Section 110(c)(2) of the Pennsylvania No-Fault Act, 40 P.S. § 1009.110(c)(2) (1979-80 Supp.), provides:

The right of a victim or of a survivor of a deceased victim to sue in tort shall be determined by the law of the state of domicile of such victim. If a victim is not domiciled in a state, such right to sue shall be determined by the law of the state in which the accident resulting in injury or damage to property occurs.

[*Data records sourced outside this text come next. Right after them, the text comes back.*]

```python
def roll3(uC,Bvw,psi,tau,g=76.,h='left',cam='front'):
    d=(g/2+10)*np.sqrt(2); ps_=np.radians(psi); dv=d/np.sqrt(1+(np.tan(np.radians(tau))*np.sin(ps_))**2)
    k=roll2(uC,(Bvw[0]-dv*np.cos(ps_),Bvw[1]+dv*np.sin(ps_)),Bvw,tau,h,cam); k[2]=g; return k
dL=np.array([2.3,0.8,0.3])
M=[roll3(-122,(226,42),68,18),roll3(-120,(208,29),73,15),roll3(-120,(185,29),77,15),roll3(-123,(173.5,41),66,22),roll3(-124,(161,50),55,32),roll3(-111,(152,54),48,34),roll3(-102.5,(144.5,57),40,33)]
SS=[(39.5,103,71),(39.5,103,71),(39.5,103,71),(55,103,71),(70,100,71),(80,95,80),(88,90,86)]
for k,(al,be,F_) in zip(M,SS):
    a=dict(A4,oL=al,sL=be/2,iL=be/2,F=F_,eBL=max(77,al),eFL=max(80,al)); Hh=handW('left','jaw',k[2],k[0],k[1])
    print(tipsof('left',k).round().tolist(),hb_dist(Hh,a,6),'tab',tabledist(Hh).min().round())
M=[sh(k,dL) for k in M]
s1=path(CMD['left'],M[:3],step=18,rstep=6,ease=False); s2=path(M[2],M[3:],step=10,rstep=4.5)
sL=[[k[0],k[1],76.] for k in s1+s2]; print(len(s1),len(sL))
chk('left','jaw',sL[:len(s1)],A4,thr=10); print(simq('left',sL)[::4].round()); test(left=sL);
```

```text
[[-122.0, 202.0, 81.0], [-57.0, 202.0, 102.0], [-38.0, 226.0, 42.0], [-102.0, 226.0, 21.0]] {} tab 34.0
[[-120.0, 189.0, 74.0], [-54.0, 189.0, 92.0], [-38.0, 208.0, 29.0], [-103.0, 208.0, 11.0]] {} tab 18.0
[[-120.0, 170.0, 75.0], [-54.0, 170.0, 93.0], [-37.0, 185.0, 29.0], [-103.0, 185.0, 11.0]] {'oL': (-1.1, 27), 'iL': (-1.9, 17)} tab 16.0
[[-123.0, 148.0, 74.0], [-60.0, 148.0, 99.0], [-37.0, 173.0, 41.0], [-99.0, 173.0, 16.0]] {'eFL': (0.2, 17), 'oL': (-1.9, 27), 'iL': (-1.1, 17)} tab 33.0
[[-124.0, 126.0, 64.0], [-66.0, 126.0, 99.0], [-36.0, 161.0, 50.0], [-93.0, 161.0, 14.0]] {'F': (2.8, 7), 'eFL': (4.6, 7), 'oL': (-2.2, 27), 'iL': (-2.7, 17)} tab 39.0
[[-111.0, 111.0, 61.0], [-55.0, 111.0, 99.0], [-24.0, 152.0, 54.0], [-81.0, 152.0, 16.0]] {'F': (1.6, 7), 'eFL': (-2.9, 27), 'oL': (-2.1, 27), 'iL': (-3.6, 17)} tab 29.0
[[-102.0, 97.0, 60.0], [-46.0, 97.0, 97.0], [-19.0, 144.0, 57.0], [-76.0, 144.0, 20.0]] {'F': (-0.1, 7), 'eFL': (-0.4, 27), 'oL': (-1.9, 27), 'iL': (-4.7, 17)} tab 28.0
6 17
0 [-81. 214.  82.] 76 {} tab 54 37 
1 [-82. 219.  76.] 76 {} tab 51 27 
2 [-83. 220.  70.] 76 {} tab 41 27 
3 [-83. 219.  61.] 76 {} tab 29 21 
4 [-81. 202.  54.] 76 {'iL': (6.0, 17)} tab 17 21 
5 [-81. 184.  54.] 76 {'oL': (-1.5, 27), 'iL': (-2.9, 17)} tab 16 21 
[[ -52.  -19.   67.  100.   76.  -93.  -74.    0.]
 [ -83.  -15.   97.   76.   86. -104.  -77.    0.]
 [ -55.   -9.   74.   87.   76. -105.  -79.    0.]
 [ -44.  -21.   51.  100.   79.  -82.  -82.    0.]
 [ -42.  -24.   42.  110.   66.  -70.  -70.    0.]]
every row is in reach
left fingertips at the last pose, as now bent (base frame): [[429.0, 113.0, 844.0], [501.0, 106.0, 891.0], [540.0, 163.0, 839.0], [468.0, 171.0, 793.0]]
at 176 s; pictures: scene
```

This provision has been criticized as being “impossible of interpretation or execution.” Barrett, Pennsylvania No-Fault Motor Vehicle Insurance Act: Practice Under the Act 102 n. 51 (Pa. Bar Institute 1975). We do not find it all that obscure. The provision embodies two choice-of — law princi[551]*551pies: 1) The right of the victim of a motor vehicle accident to sue in tort shall be determined by the law of his domicile; and 2) if the victim is not domiciled in a state, the victim’s right to sue shall be determined by the law of the state in which the accident occurred. The first principle applies to this case, for the amended complaint alleges that appellant was domiciled in New Jersey at the time of the accident. It therefore follows the appellant’s right to sue must be determined by the law of New Jersey, not Pennsylvania, and it further follows that appellant’s action in not barred by section 301(a).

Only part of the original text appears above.